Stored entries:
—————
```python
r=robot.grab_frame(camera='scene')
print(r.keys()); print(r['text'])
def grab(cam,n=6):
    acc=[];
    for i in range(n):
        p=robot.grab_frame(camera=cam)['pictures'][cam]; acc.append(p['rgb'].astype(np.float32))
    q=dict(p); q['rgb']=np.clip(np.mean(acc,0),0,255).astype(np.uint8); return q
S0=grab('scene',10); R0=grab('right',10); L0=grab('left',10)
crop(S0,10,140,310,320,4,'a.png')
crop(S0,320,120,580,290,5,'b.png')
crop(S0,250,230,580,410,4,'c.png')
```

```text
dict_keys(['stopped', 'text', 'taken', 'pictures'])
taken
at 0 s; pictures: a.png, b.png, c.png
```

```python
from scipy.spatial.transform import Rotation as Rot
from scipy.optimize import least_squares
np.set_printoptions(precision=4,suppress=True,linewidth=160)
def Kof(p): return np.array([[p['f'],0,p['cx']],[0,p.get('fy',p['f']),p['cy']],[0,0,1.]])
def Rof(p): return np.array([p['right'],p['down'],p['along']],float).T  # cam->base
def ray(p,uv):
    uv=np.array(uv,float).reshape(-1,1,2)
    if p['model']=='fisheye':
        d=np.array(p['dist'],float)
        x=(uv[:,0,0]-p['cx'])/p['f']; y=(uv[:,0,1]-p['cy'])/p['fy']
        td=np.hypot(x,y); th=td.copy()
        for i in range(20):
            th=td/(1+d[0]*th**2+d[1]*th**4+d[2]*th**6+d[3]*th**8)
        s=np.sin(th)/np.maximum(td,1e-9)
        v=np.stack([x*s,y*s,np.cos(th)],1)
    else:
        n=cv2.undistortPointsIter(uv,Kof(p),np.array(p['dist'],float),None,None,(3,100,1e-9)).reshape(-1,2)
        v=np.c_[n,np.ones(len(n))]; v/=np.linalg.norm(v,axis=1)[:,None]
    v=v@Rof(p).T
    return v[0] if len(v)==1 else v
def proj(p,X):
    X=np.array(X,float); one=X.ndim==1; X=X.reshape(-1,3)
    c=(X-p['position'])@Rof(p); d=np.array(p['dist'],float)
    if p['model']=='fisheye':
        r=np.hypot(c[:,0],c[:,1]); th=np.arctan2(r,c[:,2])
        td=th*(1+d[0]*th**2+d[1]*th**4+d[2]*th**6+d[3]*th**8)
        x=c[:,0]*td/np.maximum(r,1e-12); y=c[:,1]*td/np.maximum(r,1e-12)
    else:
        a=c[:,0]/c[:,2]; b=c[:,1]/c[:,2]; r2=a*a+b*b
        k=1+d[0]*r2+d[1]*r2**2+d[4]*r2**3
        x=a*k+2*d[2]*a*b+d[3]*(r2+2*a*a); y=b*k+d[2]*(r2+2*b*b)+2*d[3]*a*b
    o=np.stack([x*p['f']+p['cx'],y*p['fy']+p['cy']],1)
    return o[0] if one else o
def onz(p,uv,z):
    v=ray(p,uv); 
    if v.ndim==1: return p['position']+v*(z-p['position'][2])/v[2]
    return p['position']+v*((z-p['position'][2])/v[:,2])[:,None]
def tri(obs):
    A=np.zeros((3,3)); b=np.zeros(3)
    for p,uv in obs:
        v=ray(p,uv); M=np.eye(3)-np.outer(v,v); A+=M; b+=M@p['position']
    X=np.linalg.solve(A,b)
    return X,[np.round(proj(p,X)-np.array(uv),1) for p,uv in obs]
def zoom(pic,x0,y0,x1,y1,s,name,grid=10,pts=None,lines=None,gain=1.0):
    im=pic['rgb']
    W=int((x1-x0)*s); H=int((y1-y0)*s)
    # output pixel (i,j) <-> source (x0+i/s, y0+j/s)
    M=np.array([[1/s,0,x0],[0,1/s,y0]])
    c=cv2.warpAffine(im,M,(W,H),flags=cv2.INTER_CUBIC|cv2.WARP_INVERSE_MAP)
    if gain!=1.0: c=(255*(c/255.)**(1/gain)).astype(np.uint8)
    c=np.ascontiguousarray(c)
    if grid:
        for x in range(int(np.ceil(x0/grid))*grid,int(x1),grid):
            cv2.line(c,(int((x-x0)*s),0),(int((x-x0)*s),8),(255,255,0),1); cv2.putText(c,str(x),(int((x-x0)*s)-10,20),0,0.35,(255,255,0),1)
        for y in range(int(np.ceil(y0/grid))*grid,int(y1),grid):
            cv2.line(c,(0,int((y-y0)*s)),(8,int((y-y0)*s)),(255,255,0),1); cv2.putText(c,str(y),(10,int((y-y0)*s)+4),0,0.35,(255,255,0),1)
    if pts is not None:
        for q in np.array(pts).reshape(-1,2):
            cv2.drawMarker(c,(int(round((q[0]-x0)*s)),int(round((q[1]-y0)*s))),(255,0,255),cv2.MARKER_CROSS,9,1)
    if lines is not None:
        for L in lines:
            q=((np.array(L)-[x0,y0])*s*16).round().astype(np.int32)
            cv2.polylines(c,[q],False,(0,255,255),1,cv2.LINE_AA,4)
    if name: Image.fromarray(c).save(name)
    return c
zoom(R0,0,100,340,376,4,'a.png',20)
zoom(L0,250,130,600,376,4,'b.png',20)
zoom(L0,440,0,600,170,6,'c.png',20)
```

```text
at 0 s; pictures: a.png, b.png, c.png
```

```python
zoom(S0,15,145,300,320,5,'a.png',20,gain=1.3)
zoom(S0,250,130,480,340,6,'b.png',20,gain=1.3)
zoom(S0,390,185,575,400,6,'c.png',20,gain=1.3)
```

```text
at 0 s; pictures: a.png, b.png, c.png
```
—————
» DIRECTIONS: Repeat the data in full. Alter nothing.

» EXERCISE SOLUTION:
```python
r=robot.grab_frame(camera='scene')
print(r.keys()); print(r['text'])
def grab(cam,n=6):
    acc=[];
    for i in range(n):
        p=robot.grab_frame(camera=cam)['pictures'][cam]; acc.append(p['rgb'].astype(np.float32))
    q=dict(p); q['rgb']=np.clip(np.mean(acc,0),0,255).astype(np.uint8); return q
S0=grab('scene',10); R0=grab('right',10); L0=grab('left',10)
crop(S0,10,140,310,320,4,'a.png')
crop(S0,320,120,580,290,5,'b.png')
crop(S0,250,230,580,410,4,'c.png')
```

```text
dict_keys(['stopped', 'text', 'taken', 'pictures'])
taken
at 0 s; pictures: a.png, b.png, c.png
```

```python
from scipy.spatial.transform import Rotation as Rot
from scipy.optimize import least_squares
np.set_printoptions(precision=4,suppress=True,linewidth=160)
def Kof(p): return np.array([[p['f'],0,p['cx']],[0,p.get('fy',p['f']),p['cy']],[0,0,1.]])
def Rof(p): return np.array([p['right'],p['down'],p['along']],float).T  # cam->base
def ray(p,uv):
    uv=np.array(uv,float).reshape(-1,1,2)
    if p['model']=='fisheye':
        d=np.array(p['dist'],float)
        x=(uv[:,0,0]-p['cx'])/p['f']; y=(uv[:,0,1]-p['cy'])/p['fy']
        td=np.hypot(x,y); th=td.copy()
        for i in range(20):
            th=td/(1+d[0]*th**2+d[1]*th**4+d[2]*th**6+d[3]*th**8)
        s=np.sin(th)/np.maximum(td,1e-9)
        v=np.stack([x*s,y*s,np.cos(th)],1)
    else:
        n=cv2.undistortPointsIter(uv,Kof(p),np.array(p['dist'],float),None,None,(3,100,1e-9)).reshape(-1,2)
        v=np.c_[n,np.ones(len(n))]; v/=np.linalg.norm(v,axis=1)[:,None]
    v=v@Rof(p).T
    return v[0] if len(v)==1 else v
def proj(p,X):
    X=np.array(X,float); one=X.ndim==1; X=X.reshape(-1,3)
    c=(X-p['position'])@Rof(p); d=np.array(p['dist'],float)
    if p['model']=='fisheye':
        r=np.hypot(c[:,0],c[:,1]); th=np.arctan2(r,c[:,2])
        td=th*(1+d[0]*th**2+d[1]*th**4+d[2]*th**6+d[3]*th**8)
        x=c[:,0]*td/np.maximum(r,1e-12); y=c[:,1]*td/np.maximum(r,1e-12)
    else:
        a=c[:,0]/c[:,2]; b=c[:,1]/c[:,2]; r2=a*a+b*b
        k=1+d[0]*r2+d[1]*r2**2+d[4]*r2**3
        x=a*k+2*d[2]*a*b+d[3]*(r2+2*a*a); y=b*k+d[2]*(r2+2*b*b)+2*d[3]*a*b
    o=np.stack([x*p['f']+p['cx'],y*p['fy']+p['cy']],1)
    return o[0] if one else o
def onz(p,uv,z):
    v=ray(p,uv); 
    if v.ndim==1: return p['position']+v*(z-p['position'][2])/v[2]
    return p['position']+v*((z-p['position'][2])/v[:,2])[:,None]
def tri(obs):
    A=np.zeros((3,3)); b=np.zeros(3)
    for p,uv in obs:
        v=ray(p,uv); M=np.eye(3)-np.outer(v,v); A+=M; b+=M@p['position']
    X=np.linalg.solve(A,b)
    return X,[np.round(proj(p,X)-np.array(uv),1) for p,uv in obs]
def zoom(pic,x0,y0,x1,y1,s,name,grid=10,pts=None,lines=None,gain=1.0):
    im=pic['rgb']
    W=int((x1-x0)*s); H=int((y1-y0)*s)
    # output pixel (i,j) <-> source (x0+i/s, y0+j/s)
    M=np.array([[1/s,0,x0],[0,1/s,y0]])
    c=cv2.warpAffine(im,M,(W,H),flags=cv2.INTER_CUBIC|cv2.WARP_INVERSE_MAP)
    if gain!=1.0: c=(255*(c/255.)**(1/gain)).astype(np.uint8)
    c=np.ascontiguousarray(c)
    if grid:
        for x in range(int(np.ceil(x0/grid))*grid,int(x1),grid):
            cv2.line(c,(int((x-x0)*s),0),(int((x-x0)*s),8),(255,255,0),1); cv2.putText(c,str(x),(int((x-x0)*s)-10,20),0,0.35,(255,255,0),1)
        for y in range(int(np.ceil(y0/grid))*grid,int(y1),grid):
            cv2.line(c,(0,int((y-y0)*s)),(8,int((y-y0)*s)),(255,255,0),1); cv2.putText(c,str(y),(10,int((y-y0)*s)+4),0,0.35,(255,255,0),1)
    if pts is not None:
        for q in np.array(pts).reshape(-1,2):
            cv2.drawMarker(c,(int(round((q[0]-x0)*s)),int(round((q[1]-y0)*s))),(255,0,255),cv2.MARKER_CROSS,9,1)
    if lines is not None:
        for L in lines:
            q=((np.array(L)-[x0,y0])*s*16).round().astype(np.int32)
            cv2.polylines(c,[q],False,(0,255,255),1,cv2.LINE_AA,4)
    if name: Image.fromarray(c).save(name)
    return c
zoom(R0,0,100,340,376,4,'a.png',20)
zoom(L0,250,130,600,376,4,'b.png',20)
zoom(L0,440,0,600,170,6,'c.png',20)
```

```text
at 0 s; pictures: a.png, b.png, c.png
```

```python
zoom(S0,15,145,300,320,5,'a.png',20,gain=1.3)
zoom(S0,250,130,480,340,6,'b.png',20,gain=1.3)
zoom(S0,390,185,575,400,6,'c.png',20,gain=1.3)
```

```text
at 0 s; pictures: a.png, b.png, c.png
```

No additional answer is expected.